Ce premier enseignement en livre un deuxième : les évolutions économiques à court terme sont susceptibles d'influencer durablement la situation des finances publiques ; autrement dit, le profil de la reprise importe.
Dans le scénario le moins favorable (le scénario n° 3) la croissance économique est en moyenne, sur le long terme, supérieure à ce qu'elle est dans l'un des autres scénarios (le scénario n° 5). Pourtant, à politique budgétaire identique, le dérapage de la dette publique est fort dans le scénario n° 3 et inexistant dans le scénario n° 5. La différence entre les deux situations vient du rythme de croissance au cours de la période initiale : il est supérieur dans le scénario n° 5 et ceci permet de contenir la progression de la dette publique dans le début de période. L'écart entre les deux scénarios est de plus de 7 points de PIB 85 ( * ) .
Cette différence implique une charge d'intérêts supérieure dans le scénario n° 3 et, par conséquent, une augmentation du niveau de l'écart critique entre le solde public et le solde stabilisant la dette publique dans le PIB. Dans le scénario n° 3, la dette en ressort sinon explosive, du moins fortement croissante.
L'impact des conditions initiales de croissance économique est également illustré par la comparaison entre les deux premiers scénarios. A long terme, la croissance y est la même mais elle est plus forte de 1 point dans le scénario n° 2 où le déficit de production est comblé plus vite que dans le scénario central.
Il est donc essentiel de favoriser une reprise économique la plus rapide et la plus forte possible si l'on souhaite prévenir une progression de la dette publique qui compliquerait dans le long terme sa maîtrise .
Un troisième enseignement en découle. Si on admet que le risque de voir la reprise économique étouffée augmente avec l'intensité du redressement budgétaire, il faut éviter les excès en ce domaine. L'ajustement budgétaire programmé à moyen terme, dans le cadre du projet de loi de finances pour 2010, qui suppose déjà des circonstances particulières (v. supra ), contribue positivement à la trajectoire de la dette publique à long terme.

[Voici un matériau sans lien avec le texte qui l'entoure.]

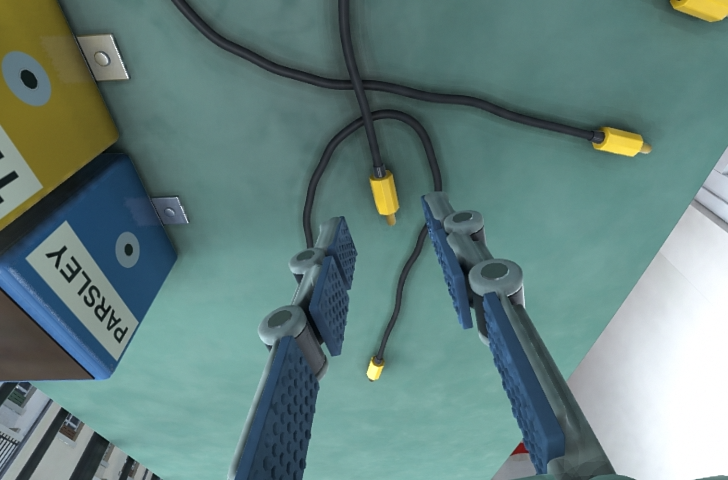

Il dessine une politique au réalisme acceptable qui offre la perspective d'une maîtrise de la dette publique. Le scénario n° 2 montre que si la reprise devait être plus forte, cette politique se traduirait par un retour encore plus rapide à des niveaux de dette publique plus faibles. Ce n'est que dans le scénario n° 3 que cette politique serait insuffisante.
Pour maîtriser la dette publique, le resserrement de la politique budgétaire ne s'impose que si l'on pose comme préalable que ce dernier scénario économique est le plus probable .

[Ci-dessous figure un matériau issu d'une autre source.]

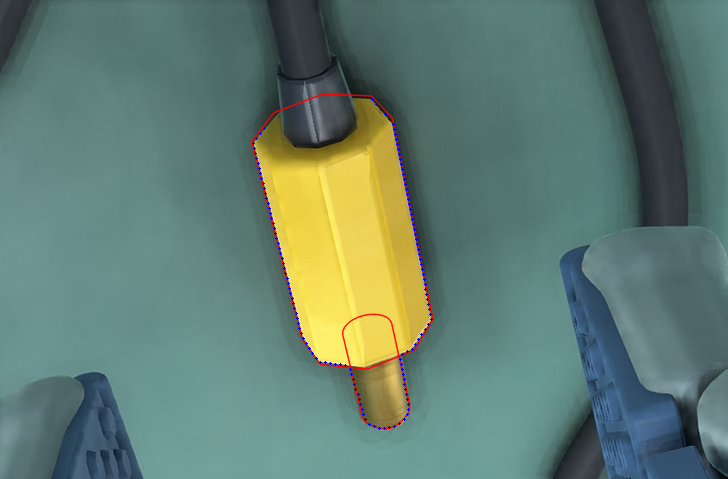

Est-il recommandable de faire ce choix ?
Il semble que le principe de précaution appliqué aux politiques économiques conduise à répondre à cette interrogation par la négative.
D'une part, supposer que le potentiel de production ne sera pas rejoint à court terme et qu'il faut dès lors resserrer la politique budgétaire présenterait deux inconvénients majeurs :
- le premier, connu sous le nom d'anticipations autoréalisatrices, est d'adopter une politique budgétaire qui pèse sur la reprise conduisant a posteriori à la situation redoutée ex ante ;
- le deuxième est de réduire le taux de croissance potentielle de l'économie française dont on a montré (voir le chapitre précédent) qu'il serait vraisemblablement tributaire du calendrier de la reprise économique. Les scénarios n° 4 et n° 5 montrent qu'en ce cas la dette publique refluerait moins que si le potentiel de croissance était préservé.

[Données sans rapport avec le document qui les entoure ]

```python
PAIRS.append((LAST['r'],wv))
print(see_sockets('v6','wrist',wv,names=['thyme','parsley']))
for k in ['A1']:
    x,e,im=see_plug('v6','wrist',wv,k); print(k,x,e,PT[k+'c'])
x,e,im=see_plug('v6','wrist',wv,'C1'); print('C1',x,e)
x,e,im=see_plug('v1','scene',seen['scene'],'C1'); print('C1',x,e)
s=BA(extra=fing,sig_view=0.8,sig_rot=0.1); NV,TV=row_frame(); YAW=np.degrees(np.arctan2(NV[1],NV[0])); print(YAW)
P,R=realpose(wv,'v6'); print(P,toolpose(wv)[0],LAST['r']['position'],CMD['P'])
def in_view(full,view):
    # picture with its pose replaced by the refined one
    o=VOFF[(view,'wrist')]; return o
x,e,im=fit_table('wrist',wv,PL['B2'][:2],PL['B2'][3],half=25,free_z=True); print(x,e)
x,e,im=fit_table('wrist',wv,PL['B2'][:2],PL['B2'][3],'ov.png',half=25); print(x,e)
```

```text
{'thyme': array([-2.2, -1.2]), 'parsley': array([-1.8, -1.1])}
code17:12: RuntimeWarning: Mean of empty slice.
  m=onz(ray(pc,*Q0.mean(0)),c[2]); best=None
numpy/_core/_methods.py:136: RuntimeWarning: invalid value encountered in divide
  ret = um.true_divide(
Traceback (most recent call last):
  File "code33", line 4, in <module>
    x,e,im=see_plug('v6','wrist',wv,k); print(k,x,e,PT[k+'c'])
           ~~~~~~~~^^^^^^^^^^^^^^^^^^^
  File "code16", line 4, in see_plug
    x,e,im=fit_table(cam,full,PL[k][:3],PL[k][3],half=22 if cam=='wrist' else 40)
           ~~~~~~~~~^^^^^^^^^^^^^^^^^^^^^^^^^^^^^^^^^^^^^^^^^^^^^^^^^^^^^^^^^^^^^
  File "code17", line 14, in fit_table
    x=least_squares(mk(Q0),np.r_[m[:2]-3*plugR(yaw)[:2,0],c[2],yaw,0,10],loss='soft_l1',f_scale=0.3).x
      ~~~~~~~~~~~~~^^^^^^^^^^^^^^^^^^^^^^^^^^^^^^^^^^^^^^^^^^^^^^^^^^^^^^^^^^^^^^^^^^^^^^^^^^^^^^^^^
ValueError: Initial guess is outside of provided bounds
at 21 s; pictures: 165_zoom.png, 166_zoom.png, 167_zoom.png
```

D'autre part, la variante de resserrement de la politique budgétaire montre que cette option pourrait être, à tout moment, efficacement mobilisée pour maîtriser la dette publique si la reprise économique devait être durablement atone.
Il existe ainsi une asymétrie dans les deux politiques budgétaires envisageables : un resserrement excessif de la politique budgétaire risque d'avoir des effets irréversibles qu'une politique plus pragmatique permet d'éviter .
* 85 Alors que la politique budgétaire est la même.